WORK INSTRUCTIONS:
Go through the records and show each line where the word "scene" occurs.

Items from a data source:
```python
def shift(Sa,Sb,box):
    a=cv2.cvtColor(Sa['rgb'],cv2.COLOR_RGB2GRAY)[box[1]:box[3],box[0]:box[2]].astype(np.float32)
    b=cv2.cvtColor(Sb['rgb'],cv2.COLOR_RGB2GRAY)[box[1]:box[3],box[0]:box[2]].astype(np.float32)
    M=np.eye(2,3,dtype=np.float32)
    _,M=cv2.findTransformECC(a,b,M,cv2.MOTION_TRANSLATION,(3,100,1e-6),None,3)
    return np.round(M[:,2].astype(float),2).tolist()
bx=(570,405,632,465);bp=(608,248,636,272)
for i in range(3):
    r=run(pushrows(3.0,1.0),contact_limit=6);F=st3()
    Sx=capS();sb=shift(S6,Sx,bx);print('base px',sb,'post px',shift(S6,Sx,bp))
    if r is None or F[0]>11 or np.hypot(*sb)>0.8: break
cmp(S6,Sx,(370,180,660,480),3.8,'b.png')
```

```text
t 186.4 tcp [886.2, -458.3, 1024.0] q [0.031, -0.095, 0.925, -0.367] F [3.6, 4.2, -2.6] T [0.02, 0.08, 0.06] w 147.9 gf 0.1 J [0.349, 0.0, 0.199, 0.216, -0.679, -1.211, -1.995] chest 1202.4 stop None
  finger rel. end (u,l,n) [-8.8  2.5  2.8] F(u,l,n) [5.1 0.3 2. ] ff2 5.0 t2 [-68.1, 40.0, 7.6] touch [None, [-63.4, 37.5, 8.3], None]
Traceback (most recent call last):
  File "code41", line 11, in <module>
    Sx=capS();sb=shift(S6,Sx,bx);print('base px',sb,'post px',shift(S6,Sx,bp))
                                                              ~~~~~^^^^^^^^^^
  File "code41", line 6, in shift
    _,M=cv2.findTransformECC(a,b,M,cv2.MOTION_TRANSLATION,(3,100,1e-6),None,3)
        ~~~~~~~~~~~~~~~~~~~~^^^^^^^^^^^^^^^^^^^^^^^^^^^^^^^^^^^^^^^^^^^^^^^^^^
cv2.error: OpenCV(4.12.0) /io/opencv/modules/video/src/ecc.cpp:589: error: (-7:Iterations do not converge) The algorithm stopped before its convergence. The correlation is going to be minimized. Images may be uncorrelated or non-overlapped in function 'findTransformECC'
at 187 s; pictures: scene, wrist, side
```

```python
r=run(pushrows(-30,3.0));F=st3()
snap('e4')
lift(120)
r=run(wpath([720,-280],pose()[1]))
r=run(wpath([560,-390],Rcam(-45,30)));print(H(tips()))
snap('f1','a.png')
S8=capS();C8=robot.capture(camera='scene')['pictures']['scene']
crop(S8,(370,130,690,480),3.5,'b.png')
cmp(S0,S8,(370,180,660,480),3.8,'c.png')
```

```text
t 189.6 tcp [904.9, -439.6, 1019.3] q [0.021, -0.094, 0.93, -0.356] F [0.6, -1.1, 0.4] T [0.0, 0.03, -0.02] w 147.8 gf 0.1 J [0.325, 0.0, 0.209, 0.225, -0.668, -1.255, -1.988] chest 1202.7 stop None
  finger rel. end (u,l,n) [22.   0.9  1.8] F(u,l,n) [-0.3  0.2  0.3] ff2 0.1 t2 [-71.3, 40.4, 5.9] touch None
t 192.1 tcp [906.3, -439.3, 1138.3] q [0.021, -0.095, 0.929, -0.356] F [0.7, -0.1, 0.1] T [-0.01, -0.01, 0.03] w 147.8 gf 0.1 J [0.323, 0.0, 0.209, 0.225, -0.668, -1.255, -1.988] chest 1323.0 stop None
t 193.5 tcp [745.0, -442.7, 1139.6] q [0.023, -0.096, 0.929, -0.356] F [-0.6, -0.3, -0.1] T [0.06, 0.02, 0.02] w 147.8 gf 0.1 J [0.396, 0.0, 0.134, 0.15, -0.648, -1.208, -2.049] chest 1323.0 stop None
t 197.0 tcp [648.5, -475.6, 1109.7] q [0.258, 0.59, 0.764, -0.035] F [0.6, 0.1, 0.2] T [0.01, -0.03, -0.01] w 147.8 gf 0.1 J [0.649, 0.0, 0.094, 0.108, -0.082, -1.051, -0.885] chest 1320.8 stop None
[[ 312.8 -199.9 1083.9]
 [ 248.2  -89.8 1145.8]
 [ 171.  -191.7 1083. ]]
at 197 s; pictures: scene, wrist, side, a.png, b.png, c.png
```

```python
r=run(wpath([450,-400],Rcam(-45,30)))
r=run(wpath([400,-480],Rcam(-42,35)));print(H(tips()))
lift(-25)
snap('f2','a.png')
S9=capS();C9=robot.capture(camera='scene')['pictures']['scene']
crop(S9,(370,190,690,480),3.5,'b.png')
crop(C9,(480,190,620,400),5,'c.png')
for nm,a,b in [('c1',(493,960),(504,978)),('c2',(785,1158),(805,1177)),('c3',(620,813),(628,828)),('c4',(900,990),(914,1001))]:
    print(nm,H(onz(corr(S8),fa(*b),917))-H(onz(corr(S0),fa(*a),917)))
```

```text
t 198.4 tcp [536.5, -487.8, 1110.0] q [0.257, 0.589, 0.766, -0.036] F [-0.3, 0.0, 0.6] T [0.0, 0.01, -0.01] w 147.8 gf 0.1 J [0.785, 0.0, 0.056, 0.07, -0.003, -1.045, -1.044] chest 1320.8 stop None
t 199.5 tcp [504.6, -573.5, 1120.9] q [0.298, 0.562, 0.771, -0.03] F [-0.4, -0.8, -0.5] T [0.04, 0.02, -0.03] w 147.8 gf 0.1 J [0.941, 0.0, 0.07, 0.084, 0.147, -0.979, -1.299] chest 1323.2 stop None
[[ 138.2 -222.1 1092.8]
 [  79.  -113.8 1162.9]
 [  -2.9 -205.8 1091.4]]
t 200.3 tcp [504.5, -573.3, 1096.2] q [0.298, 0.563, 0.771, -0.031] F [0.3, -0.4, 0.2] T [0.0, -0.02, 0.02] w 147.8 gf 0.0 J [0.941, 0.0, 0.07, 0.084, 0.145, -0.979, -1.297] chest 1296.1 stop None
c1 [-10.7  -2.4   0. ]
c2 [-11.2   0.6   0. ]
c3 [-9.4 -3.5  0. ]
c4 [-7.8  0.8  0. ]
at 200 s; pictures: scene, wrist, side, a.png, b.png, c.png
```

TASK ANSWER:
at 187 s; pictures: scene, wrist, side
S8=capS();C8=robot.capture(camera='scene')['pictures']['scene']
at 197 s; pictures: scene, wrist, side, a.png, b.png, c.png
S9=capS();C9=robot.capture(camera='scene')['pictures']['scene']
at 200 s; pictures: scene, wrist, side, a.png, b.png, c.png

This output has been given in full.